The current firming of reinsurance is perceived as “not a classic hard market” by analysts at Peel Hunt, who after meeting with underwriters from the Lloyd’s market concluded that rate momentum should persist through 2021.
Brokers also concur with this assessment, Peel Hunt’s equity analyst team said, with their main conclusion being that “rates will maintain momentum in 2021 after accelerating in 2020.”
The analysts note that this January reinsurance renewals is the first one since the market began firming where “rates are having a compounding positive effect on underwriting margins.”
However, while the rate environment in reinsurance has been and is expected to continue to be positive for reinsurers, the analysts still aren’t convinced that their underwriting performance will dramatically improve.
Headwinds are everywhere, it seems, and the analysts cite: low interest rates; continued uncertainty over eventual losses from the COVID-19 pandemic; US casualty claims and social inflationary factors; increasingly frequent medium-sized catastrophe losses (such as California wildfires); recessionary claims; and ongoing concerns over the quality of reserves.
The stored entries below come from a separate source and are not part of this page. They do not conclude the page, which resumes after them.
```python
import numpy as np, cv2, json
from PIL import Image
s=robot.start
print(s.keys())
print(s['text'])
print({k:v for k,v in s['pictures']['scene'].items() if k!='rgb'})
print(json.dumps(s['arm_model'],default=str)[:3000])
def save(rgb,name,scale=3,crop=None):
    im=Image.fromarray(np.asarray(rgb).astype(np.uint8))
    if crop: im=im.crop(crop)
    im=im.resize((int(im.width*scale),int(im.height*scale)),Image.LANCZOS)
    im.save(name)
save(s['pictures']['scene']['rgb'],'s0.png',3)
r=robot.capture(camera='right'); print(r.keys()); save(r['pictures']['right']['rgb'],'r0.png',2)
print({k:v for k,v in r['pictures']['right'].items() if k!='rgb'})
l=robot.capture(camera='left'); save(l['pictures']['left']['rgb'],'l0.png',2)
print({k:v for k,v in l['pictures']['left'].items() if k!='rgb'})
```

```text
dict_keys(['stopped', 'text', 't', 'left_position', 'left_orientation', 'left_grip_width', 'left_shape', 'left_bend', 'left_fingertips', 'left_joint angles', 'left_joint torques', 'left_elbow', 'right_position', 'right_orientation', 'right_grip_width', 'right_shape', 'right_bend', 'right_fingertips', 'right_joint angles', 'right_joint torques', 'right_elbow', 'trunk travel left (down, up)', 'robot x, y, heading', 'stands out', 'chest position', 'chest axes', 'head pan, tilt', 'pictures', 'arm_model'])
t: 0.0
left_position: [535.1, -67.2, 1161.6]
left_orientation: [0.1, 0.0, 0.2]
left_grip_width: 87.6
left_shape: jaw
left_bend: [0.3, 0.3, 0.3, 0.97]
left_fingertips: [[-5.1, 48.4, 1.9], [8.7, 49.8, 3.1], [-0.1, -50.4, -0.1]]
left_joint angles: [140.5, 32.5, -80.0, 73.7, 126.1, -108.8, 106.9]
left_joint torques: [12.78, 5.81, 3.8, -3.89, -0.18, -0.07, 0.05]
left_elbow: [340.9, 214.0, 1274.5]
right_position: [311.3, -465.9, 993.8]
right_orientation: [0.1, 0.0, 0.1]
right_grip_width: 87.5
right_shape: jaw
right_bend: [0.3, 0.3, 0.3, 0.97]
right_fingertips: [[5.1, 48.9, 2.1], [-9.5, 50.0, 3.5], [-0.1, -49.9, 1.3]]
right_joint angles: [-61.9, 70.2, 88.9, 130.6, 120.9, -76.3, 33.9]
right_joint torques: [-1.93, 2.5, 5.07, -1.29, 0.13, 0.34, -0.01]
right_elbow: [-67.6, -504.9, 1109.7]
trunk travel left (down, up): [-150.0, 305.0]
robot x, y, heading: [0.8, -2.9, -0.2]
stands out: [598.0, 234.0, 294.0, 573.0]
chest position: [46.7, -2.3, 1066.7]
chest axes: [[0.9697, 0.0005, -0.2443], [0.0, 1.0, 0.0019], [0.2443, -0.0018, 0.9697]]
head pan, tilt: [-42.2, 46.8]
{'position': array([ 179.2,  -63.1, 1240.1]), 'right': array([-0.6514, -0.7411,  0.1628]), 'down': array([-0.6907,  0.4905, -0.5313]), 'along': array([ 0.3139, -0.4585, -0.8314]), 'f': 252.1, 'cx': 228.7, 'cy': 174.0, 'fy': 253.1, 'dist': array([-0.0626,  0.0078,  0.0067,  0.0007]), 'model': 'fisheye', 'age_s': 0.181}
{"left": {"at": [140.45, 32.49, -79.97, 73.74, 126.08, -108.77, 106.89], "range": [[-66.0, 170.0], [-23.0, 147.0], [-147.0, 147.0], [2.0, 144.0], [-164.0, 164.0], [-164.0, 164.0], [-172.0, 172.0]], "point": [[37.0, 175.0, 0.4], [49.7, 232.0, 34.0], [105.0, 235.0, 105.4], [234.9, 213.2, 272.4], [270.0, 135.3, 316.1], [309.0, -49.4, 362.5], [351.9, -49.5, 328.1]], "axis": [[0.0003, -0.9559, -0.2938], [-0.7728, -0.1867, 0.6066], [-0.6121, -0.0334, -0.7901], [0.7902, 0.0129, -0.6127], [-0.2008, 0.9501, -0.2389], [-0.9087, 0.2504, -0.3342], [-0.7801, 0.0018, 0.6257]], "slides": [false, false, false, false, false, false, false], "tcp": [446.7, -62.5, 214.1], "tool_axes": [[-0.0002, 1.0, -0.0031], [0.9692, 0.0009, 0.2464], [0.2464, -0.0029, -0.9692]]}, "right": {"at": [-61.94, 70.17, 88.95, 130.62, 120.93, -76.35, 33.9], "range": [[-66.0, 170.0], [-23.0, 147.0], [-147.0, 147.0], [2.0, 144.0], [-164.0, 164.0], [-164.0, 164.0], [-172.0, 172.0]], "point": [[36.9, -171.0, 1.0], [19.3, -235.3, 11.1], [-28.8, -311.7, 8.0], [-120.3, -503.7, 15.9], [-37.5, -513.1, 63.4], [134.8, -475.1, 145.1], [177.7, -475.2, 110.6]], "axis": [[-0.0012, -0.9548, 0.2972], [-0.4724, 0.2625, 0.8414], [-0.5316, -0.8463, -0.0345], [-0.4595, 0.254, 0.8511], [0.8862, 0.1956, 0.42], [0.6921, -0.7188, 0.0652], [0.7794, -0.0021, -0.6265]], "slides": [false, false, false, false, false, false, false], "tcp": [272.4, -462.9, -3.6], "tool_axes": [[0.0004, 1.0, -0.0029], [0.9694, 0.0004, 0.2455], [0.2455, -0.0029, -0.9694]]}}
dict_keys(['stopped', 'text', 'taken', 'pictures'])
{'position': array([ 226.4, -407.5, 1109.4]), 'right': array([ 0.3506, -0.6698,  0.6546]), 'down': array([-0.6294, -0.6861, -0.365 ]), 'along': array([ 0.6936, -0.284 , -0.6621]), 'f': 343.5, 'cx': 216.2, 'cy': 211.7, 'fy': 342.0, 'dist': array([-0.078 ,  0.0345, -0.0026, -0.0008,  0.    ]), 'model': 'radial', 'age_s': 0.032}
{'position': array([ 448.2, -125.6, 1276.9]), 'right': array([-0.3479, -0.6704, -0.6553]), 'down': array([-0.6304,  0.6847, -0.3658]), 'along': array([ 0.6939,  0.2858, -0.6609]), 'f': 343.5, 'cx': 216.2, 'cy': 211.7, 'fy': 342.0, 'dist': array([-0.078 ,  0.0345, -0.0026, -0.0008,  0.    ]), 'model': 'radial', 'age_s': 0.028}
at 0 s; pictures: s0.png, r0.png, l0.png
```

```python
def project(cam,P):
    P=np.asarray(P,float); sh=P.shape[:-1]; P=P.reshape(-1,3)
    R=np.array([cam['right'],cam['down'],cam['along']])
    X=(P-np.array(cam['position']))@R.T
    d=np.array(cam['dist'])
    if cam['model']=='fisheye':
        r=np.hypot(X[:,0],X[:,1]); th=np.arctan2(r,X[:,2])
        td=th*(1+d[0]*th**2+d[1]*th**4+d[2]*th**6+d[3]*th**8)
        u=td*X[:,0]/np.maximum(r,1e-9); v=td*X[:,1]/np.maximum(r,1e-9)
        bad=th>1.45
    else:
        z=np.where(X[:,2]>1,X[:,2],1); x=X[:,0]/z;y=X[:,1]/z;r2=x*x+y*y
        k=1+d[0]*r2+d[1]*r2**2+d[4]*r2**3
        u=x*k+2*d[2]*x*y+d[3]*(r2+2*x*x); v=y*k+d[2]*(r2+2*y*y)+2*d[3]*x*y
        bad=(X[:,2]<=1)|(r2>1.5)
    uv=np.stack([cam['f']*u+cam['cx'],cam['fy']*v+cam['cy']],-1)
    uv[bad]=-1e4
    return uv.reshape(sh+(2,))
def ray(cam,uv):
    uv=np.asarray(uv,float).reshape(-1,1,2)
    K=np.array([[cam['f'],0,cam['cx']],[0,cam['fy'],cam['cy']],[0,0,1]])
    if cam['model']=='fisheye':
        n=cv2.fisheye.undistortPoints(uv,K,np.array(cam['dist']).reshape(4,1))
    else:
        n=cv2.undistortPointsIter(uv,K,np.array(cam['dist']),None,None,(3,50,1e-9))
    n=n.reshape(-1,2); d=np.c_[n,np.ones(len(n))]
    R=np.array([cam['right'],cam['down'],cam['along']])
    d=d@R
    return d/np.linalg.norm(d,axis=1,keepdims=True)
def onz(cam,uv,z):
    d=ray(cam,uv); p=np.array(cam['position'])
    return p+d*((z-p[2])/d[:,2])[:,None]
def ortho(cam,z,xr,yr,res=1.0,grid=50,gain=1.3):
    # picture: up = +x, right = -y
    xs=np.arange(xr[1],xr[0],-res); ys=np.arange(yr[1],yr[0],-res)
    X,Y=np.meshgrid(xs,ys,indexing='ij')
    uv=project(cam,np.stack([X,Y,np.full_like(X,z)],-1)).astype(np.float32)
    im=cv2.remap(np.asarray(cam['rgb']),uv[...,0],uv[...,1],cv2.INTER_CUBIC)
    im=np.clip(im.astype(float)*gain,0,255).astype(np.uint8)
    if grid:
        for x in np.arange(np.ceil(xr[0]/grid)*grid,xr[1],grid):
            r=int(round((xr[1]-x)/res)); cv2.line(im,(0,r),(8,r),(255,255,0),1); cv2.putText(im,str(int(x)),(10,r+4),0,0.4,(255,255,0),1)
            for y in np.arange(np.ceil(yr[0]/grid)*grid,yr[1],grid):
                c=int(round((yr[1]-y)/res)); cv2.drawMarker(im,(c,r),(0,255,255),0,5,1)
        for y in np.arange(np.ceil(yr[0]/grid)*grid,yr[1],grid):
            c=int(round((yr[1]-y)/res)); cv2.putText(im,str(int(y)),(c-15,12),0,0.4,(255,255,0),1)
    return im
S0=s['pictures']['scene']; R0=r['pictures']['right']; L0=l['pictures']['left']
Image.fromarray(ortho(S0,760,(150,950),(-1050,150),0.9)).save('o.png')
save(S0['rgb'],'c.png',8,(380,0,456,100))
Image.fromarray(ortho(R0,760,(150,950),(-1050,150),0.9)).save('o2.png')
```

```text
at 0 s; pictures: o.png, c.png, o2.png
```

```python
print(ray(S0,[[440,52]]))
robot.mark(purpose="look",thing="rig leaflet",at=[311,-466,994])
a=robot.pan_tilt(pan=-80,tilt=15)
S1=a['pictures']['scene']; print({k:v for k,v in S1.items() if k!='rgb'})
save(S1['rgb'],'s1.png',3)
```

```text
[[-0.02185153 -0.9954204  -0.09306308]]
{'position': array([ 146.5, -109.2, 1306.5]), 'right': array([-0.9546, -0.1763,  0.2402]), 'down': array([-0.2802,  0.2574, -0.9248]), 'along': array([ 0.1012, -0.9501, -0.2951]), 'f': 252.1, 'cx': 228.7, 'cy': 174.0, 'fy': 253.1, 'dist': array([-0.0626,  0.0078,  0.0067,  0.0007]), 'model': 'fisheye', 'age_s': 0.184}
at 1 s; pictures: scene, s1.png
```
Together, the analysts say that these factors “could continue to erode headline profitability in the short term.”
Over the longer-term though, the analysts believe that once the market has reset its profitability, returns on equity (RoE’s) should “markedly improve.”
“Those carriers with legacy issues will lag those start-ups that have built scale in the past few years but without the legacy issues of the past,” the analysts say, echoing our earlier article stating that reinsurance startups with a clean slate may be the best place to deploy capital right now.
The Lloyd’s players that Peel Hunt’s analyst team spoke with all suggested that insurance rates are moving faster than reinsurance around the January 1st 2021 renewals.
Leading the analysts to suggest that, “The momentum in insurance still has legs and is broad based.”
Which suggests the potential for some more tailwinds for reinsurance rates going forwards as well.
While the reinsurance brokers have largely cited reinsurance rates as having risen by mid-single digits, Peel Hunt said that two of the largest syndicates and managing agents at Lloyd’s have said that their rates were up between 7% and 9%, while loss affected accounts were in the double-digits.
We’d concur that there is nothing “classic” about reinsurance markets now anyway.
While the discussion over the death of the reinsurance cycle has largely gone away, as it clearly responded to the wide range of pressures the industry has faced on profitability, we still believe this is a cycle driven by a need for profits and hope that underwriters are resetting baselines on price, to ensure future profits.
As ever, capital is the wildcard and with forecasts suggesting more capital will flow into reinsurance through 2021, the market may enter a delicate balancing-act on rates by the end of 2021, without further significant loss activity and increases in burden due to COVID.
Once an equilibrium on price is achieved, to deliver the RoE’s reinsurers require over the longer-term, it’s likely we’ll see other dynamics coming into play, particularly efficiency of operations, expense and capital.
In some quarters these important market dynamics have been forgotten, in favour of making hay while the market hardened.
But, in reinsurance, there is still a better way to do business and a significant expense and cost load placed on every dollar of risk transferred.
At some stage the focus will have to revert back to that, especially as the market increasingly features new players that are less encumbered by legacy, on the risk and operational sides.
These dynamics suggest there is nothing classic about reinsurance right now. Rather a wholesale resetting of rates is ongoing, as profitable levels of underwriting return are sought.
Which should persist, as the analysts suggest, for a time at least.
As we’ve repeatedly said, reinsurance pricing needs to cover loss costs, cost-of-capital, expenses and a margin. If the current momentum persists long-enough, it will eventually reach a point where capital/efficiency etc tip the rate momentum once again.
Leaving reinsurance poised for a fascinating few years, as the same old dynamics of capital, costs, efficiency and structure return to the forefront, alongside potential new ones that may get an increasing focus as well, service provision and responsiveness to client needs.